Try to push your hand thru a wall. In dreams you can do this.
Read a piece of text, look away and re-read it. In dreams the text changes.
Try jumping really high. If it's a dream you'll jump much higher than anticipated or even start flying.
Keep in mind though that these tests needs to be done regularly and in a serious manner even when you think you're awake or else the habit wont carry into the dream world. Tell yourself; if my hand hits the wall I'm awake and if it goes thru I'm sleeping. Then do the test and see what happens. Be aware though that your brain is really good at explaining why weird things happen in your dreams. For example I once performed the jumping test and I just took off and went like "holy fuck I'm dreaming" but then I looked back and saw a crane hook attached to my back and went like ahh ofcourse makes perfect sense, nothing weird about that.
I also want to include a slight warning here. If you do realize you're dreaming and aren't immediately waken up by this realization then one thing that's generally not recommended to do in dreams is look into mirror. The reflection wont be you or the very least it's not what you expected and this might be really uncomfortable experience. Also; realizing that you're dreaming may make you anxious and cause your dream to turn into nightmare. You can in theory turn this nightmare back into normal dream by for example hugging the monster but this is easier said than done.
The jumping one is quite interesting to me. I used to have a period of lucid dreaming in my life and found that in my dreams I can jump off the ground and then jump again while mid air (kind of like a double jump in a video game). In reality this obviously doesn't work because your feet have nothing to push against while in the air but somehow my dreams didn't care about that.
Meh, don't worry about it... whatever environment you find yourself in, navigate it the best you can. Reality might be real to someone experiencing it, but it's irrelevant to someone who isn't.
My dreams are all repetitive nonsense that doesn't even have the quality of feeling like reality. During them I almost never think to wonder if it's a dream, but if I do then either I wouldn't be able to hold onto that as a coherent thought, or the dream would just end.
I've had a few cases where something made me remember something I experienced and I couldn't immediately tell whether I was remembering something from a dream or reality.

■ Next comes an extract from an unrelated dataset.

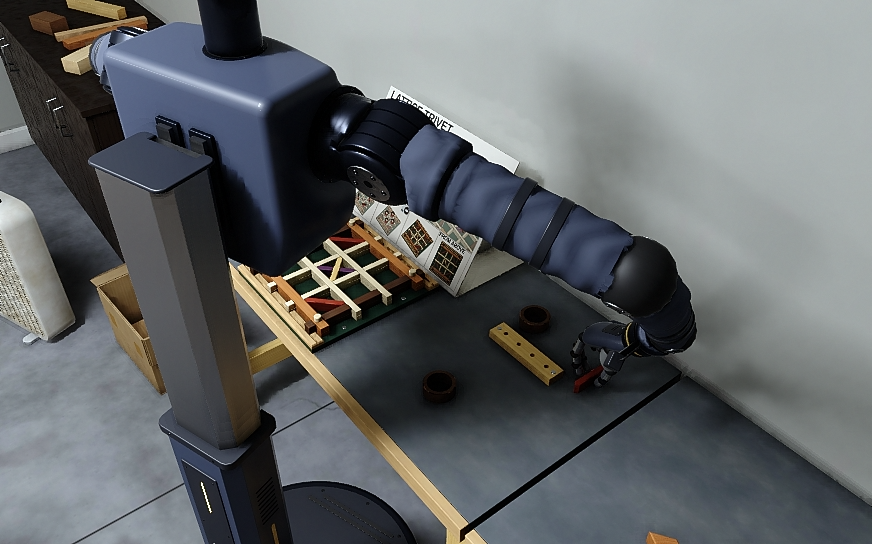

Anecdotal, but I once dreamed an entire Wednesday. Got up went to work, a few hours in realised it was Wednesday all over again.
I suspect that one's mind can differentiate a dream from reality because dreams are not a simulation, they are not internally consistent or even generally comprehensible, while reality is.
Read something. You won’t be able to get more than a few words in a dream. Doesn’t matter what it is: billboard, menu, homework, whatever. It’s one of the easier ways to tell if you’re dreaming.
I've also heard that if you read something, look away, look back and read it again, and it's different, then you're dreaming. You can practice this experiment when you're awake; this will condition your brain to do that reflexively, and eventually you'll do it in a dream.
One of the possible outcomes of this kind of dream-testing is lucid dreaming. When you're dreaming, knowing you're dreaming inside the dream can give you some semi-conscious control of the entire dream universe. Wanna fly? BAM you can fly. Enemies need smiting? SMITE. Done.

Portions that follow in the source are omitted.